Experimental realization of an intrinsic magnetic topological insulator (1809.07926v1)

Abstract: Intrinsic magnetic topological insulator (TI) is a stoichiometric magnetic compound possessing both inherent magnetic order and topological electronic states. Such a material can provide a shortcut to various novel topological quantum effects but remains elusive experimentally so far. Here, we report the experimental realization of high-quality thin films of an intrinsic magnetic TI---MnBi$_2$Te$_4$---by alternate growth of a Bi$_2$Te$_3$ quintuple-layer and a MnTe bilayer with molecular beam epitaxy. The material shows the archetypical Dirac surface states in angle-resolved photoemission spectroscopy and is demonstrated to be an antiferromagnetic topological insulator with ferromagnetic surfaces by magnetic and transport measurements as well as first-principles calculations. The unique magnetic and topological electronic structures and their interplays enable the material to embody rich quantum phases such as quantum anomalous Hall insulators and axion insulators in a well-controlled way.

• The paper achieves the experimental realization of a stoichiometric MnBi2Te4 intrinsic magnetic topological insulator via MBE, overcoming nonuniform magnetic doping issues.
• It employs in-situ ARPES and SQUID magnetometry to uncover distinct Dirac surface states and an antiferromagnetic structure with ferromagnetic septuple layers.
• The findings pave the way for research into quantum anomalous Hall effects and novel magnetic phases, with implications for quantum computation and spintronics.

Intrinsic Magnetic Topological Insulator: MnBi2Te4 Realization and Properties

The paper presents a significant advancement toward the experimental realization of an intrinsic magnetic topological insulator (TI) through the synthesis of MnBi2Te4 films via molecular beam epitaxy (MBE). This research addresses the intrinsic challenges faced with nonstoichiometric magnetic TIs which often suffer from inhomogeneity due to nonuniform magnetic doping. The structured synthesis pathway adopted here details the use of alternate growth of Bi2Te3 quintuple layers and MnTe bilayers, thereby achieving a stoichiometric and highly homogeneous MnBi2Te4 compound.

Key Findings and Experimental Procedures

The MnBi2Te4 thin films produced display ideal characteristics of a topological insulator with intrinsic magnetic properties.

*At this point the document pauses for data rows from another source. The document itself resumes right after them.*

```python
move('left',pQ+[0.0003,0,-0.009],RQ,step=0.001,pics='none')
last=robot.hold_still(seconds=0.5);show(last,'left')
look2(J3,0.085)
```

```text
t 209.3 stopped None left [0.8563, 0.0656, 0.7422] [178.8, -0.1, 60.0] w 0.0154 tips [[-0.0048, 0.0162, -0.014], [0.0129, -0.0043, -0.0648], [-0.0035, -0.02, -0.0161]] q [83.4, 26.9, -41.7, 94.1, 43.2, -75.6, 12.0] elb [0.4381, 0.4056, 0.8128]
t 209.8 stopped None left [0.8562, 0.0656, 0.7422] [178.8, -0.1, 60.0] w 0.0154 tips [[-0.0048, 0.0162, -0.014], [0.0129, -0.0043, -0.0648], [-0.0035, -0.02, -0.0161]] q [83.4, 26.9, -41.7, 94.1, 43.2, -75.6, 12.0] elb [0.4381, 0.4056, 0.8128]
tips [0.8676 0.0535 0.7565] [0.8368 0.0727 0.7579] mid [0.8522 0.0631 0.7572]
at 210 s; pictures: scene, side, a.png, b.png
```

The research team utilized in-situ angle-resolved photoemission spectroscopy (ARPES) to characterize the Dirac surface states, which are indicative of typical topological electronic states. These surface states present a Dirac cone, distinct from traditional Bi2Te3 in terms of energy dispersion isotropy and Fermi velocity.

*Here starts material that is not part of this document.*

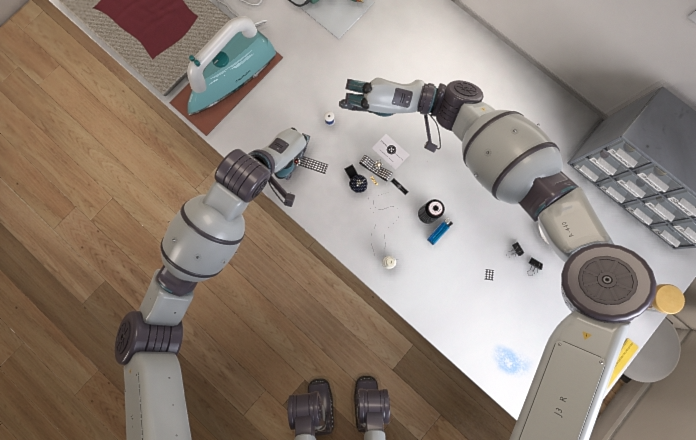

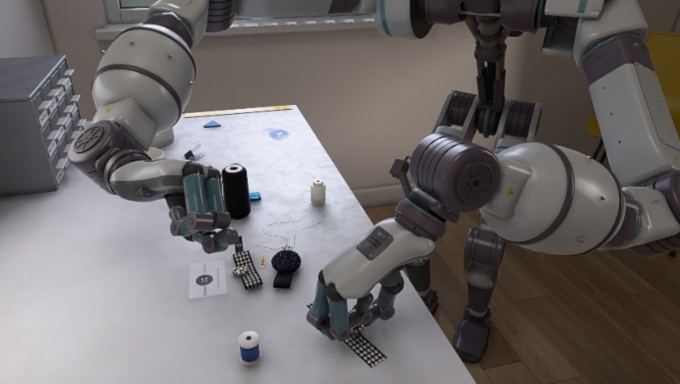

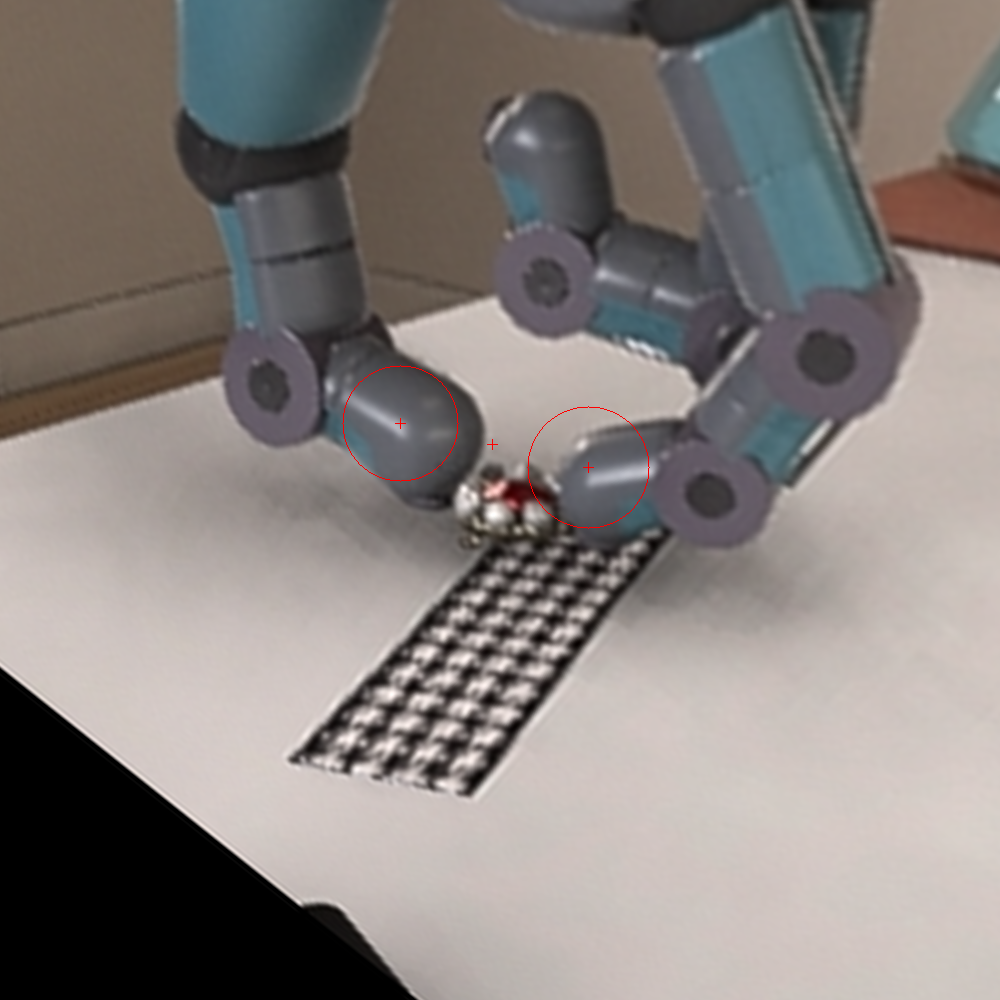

Magnetic measurements reveal an antiferromagnetic (AFM) nature with ferromagnetic (FM) order occurring in each septuple-layer (SL), while AFM coupling exists between neighboring SLs. The Dirac-type surface states show a considerable energy gap of approximately 52 meV at the Dirac point, which theoretical modeling attributes to coupling effects in these FM surfaces.

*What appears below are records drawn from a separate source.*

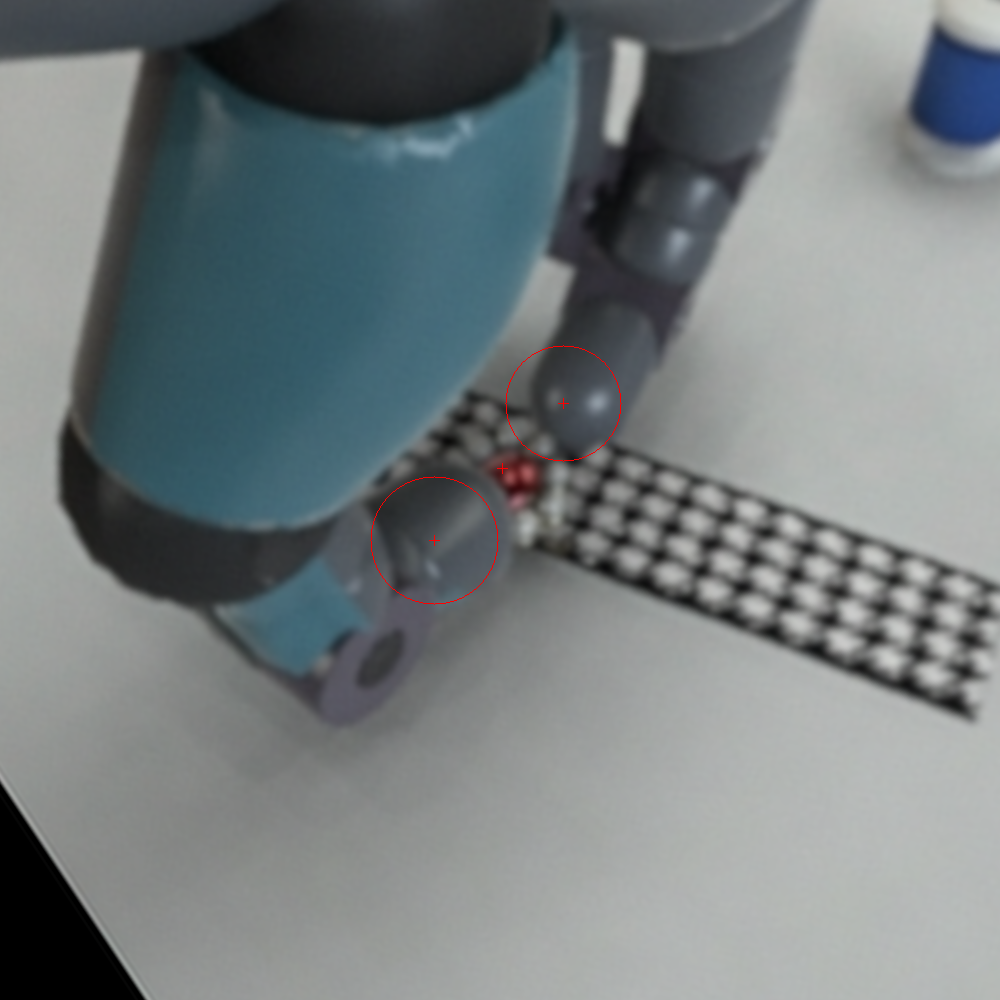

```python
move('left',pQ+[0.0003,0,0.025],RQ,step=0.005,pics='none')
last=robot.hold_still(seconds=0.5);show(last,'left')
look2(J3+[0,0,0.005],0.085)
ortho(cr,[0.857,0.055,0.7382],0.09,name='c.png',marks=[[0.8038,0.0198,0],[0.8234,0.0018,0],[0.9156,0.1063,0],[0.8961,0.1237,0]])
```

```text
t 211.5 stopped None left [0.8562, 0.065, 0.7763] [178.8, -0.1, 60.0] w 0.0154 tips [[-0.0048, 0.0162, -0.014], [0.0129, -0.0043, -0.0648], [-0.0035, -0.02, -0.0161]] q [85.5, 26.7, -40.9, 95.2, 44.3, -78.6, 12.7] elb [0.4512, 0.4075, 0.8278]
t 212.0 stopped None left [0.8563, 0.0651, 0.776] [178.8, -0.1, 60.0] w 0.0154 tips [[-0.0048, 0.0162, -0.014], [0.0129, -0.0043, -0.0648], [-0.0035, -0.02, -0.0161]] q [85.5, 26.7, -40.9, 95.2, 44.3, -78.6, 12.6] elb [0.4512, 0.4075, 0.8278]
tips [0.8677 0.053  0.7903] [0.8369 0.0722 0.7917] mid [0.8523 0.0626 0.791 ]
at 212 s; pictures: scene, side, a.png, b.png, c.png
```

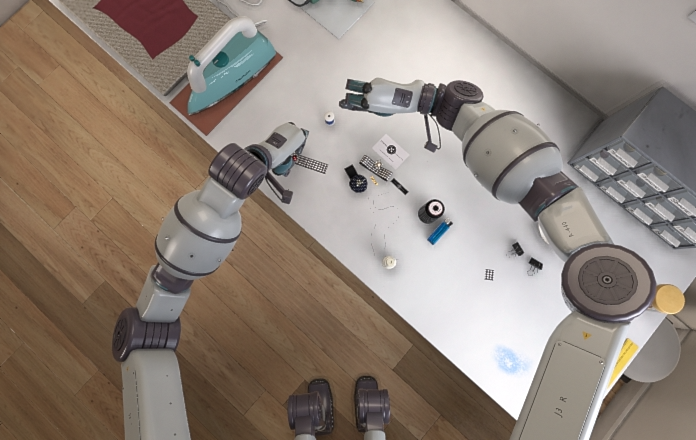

Notably worth mentioning are the material's magnetic and magneto-transport properties. Magnetization vs. magnetic field (M-H) curves recorded via superconducting quantum interference device (SQUID) measurements unveil FM characteristics with the easy axis being perpendicular to the film plane. Furthermore, the research illustrates the occurrence of remnant magnetization and distinct hysteresis in Hall resistance (Ryx) curves, pointing to anomalous Hall effect (AHE) inspired by the intrinsic magnetic order of the compound.

Implications and Theoretical Analysis

The realization of MnBi2Te4 as an intrinsic AFM TI leads to intriguing implications for the paper and application of quantum anomalous Hall (QAH) and axion insulators. The experimental findings substantially align with first-principles calculations affirming the role of the synthesis and structuring in stabilizing the magnetic and topological properties.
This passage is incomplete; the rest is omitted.